The solution is to make rich people take much bigger, potentially ruinous, risks with their wealth on production instead of financial chicanery. More abundant goods and technology are the payoff while failure leads to liquidation of their assets, making assets more accessible to everyone else who might need them.

Deflation, and crashes are a feature, not a bug. Inflationism, stimulus, cheap money et.c helps protect workers in the short term during a downturn, but prolonged stimulus makes assets unaffordable. Worse it causes huge misallocations of capital into unproductive endeavors at no risk to the investor.

My belief is you don't 'prop-up' the big fish using the government/central bank. Then yes, you may still have inequality, but it won't be nearly as static, but more dynamic. i.e there may always be an extreme power law wealth distribution, but what's more important is there's regular turnover at the top and nobody spends too long in the top or the tail.


> increasing wealth concentration is an unavoidable consequence of capitalism

My bad I thought you made a coin flip simulation, not a capitalism simulation.

At what point do we stop wagging the finger at the ghost of capitalism and just say it's mathematics? You don't hear people crying for the upheaval of mathematics


People do say that. Usually the critique of (perfect) capitalism is that it (structurally and mathematically) skews towards increasing wealth for winners at the expense of the rest of the population and that this is inevitable.

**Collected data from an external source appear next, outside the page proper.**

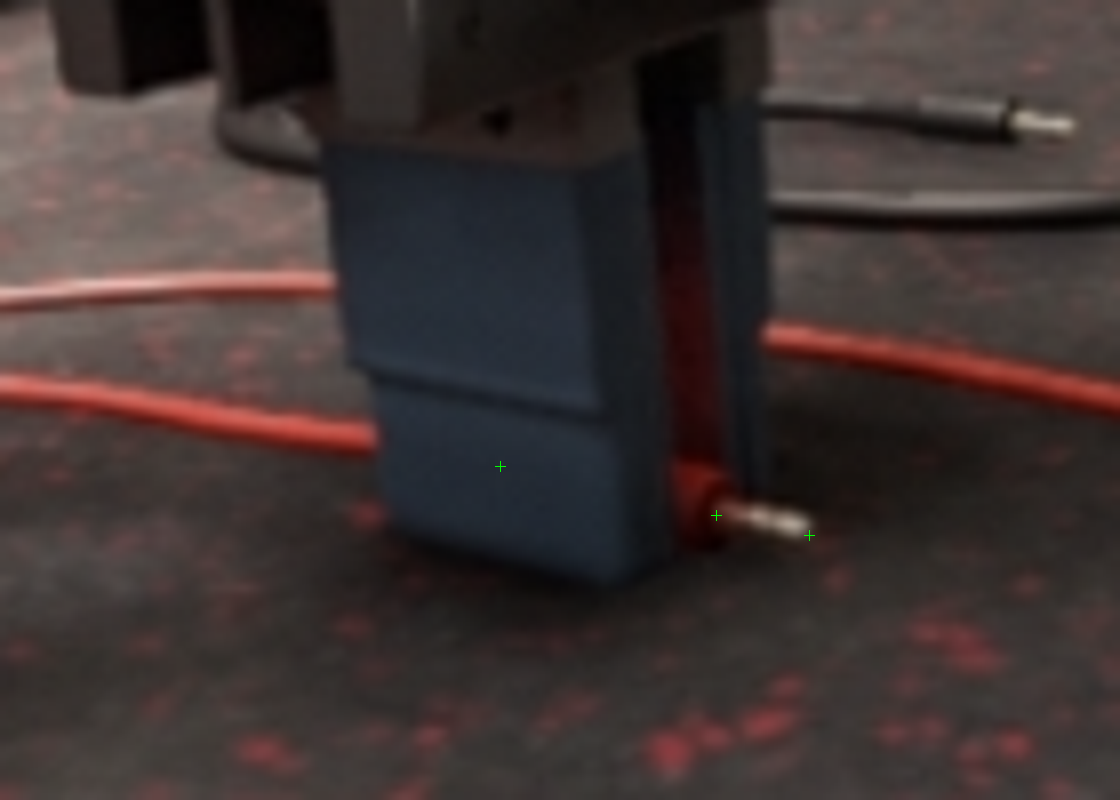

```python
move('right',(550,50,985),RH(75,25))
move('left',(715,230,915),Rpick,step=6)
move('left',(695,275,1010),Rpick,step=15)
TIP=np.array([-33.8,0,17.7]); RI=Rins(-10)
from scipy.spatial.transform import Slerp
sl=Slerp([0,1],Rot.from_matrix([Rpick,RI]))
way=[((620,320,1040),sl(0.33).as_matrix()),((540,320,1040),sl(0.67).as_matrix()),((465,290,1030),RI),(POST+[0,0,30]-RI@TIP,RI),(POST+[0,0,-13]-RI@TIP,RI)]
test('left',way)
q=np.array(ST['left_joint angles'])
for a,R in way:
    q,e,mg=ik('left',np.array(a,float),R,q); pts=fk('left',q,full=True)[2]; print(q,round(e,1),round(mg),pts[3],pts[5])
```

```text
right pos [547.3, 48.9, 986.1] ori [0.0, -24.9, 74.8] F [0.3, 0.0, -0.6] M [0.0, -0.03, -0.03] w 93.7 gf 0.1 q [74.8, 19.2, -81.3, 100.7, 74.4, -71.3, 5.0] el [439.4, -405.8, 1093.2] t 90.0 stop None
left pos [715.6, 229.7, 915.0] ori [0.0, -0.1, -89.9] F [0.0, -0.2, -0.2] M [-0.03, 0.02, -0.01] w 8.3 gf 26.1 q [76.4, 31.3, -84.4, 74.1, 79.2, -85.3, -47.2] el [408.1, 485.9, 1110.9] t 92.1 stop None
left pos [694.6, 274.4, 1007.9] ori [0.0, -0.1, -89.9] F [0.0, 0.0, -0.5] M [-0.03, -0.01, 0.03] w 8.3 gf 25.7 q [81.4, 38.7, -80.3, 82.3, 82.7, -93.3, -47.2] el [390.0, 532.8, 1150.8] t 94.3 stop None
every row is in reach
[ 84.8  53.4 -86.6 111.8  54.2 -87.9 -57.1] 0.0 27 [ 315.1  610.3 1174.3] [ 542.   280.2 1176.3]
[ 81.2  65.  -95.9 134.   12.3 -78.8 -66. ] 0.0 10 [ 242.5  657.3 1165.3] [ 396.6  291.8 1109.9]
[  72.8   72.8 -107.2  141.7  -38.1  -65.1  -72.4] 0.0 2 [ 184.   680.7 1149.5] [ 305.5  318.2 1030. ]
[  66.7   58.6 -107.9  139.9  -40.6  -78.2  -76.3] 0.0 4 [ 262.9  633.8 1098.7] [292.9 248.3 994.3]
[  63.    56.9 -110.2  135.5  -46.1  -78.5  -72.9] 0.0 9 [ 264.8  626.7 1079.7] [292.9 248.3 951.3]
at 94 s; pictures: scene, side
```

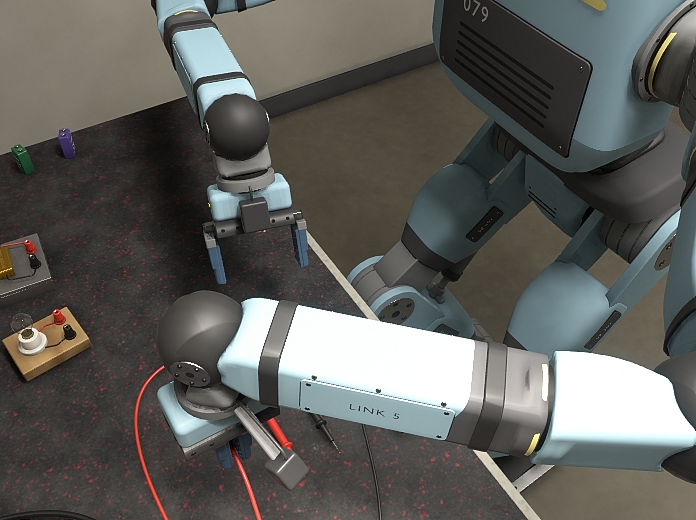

Then the response of advocates against this situation is to either commit to more structures to prevent that outcome towards diluted (non-perfect) capitalism or other social forms (socialism, etc...)


> skews towards increasing wealth for winners at the expense of the rest of the population

The usual response against that is: what is wrong with being a winner? I did something right, let me have my well-deserved money.

The problem with someone getting well-deserved money is that the money starts working against everybody else, so essentially this money gives everybody else negative money.


Many times your money is not well deserved. Many times it’s due to luck, inheritance (see: luck), or dirty tactics.

Regardless, the problem is very rarely that you “earned” money. Almost everyone is fine with you getting wages or perhaps entrepreneurial income.

The problem is that wealth allows people to become more wealthy without really doing anything. Wealth compounds so that the rich get richer. And often the risk of financial loss is so low in a diversified portfolio that it’s basically a guaranteed win. See economic rent.

IMO what people want is neither an income tax, nor a wealth tax, but an income tax rated on wealth. Wealth does get created over time, but despite this, the wealthy also take a continually larger share of the total pie. Society should be the one to get the bulk of passive wealth accumulation gains. Not individuals who happened to be wealthy.

If you have a billion dollars, your income tax rate should be like 99%.


In a "normal" environment, it doesn't make sense to me that wealth begets more wealth passively without doing anything:

A) If your wealth is in cash in the bank, you are providing the bank with deposits. The bank can now make cheaper loans which helps others. But if these loans default, your bank fails and you get bailed-in. Assuming no government intervention comes to save you.

B) If your wealth is in stocks or corporate bonds, you're helping to finance companies that are making stuff / providing services that people might need. But markets can go down, companies fail, and as long as there's no bail-outs, you should be able to lose it all.

C) If your wealth is in government bonds, you're obviously financing the government. But if there's no buyer-of-last-resort (central bank) for your bonds, then one dodgy policy decision by the government, a large bout of deficit spending, or a failed bond auction will wreck the value of your bonds.

D) If your wealth is only in stuff, land etc. then your wealth shouldn't grow - in fact it should fall as these deteriorate in quality, and you're taking a big hit in the form of opportunity cost by not doing anything productive with the land/stuff. If you're having to maintain this 'stuff' then you're losing money, think cost of ownership, replacing capital etc.

E) If your wealth comes from rent, then you're taking a risk, and expect costly demands from tenants and to have to keep up with a competitive market. This I accept is something of a grey area because uncompetitive markets / monopolies can exist.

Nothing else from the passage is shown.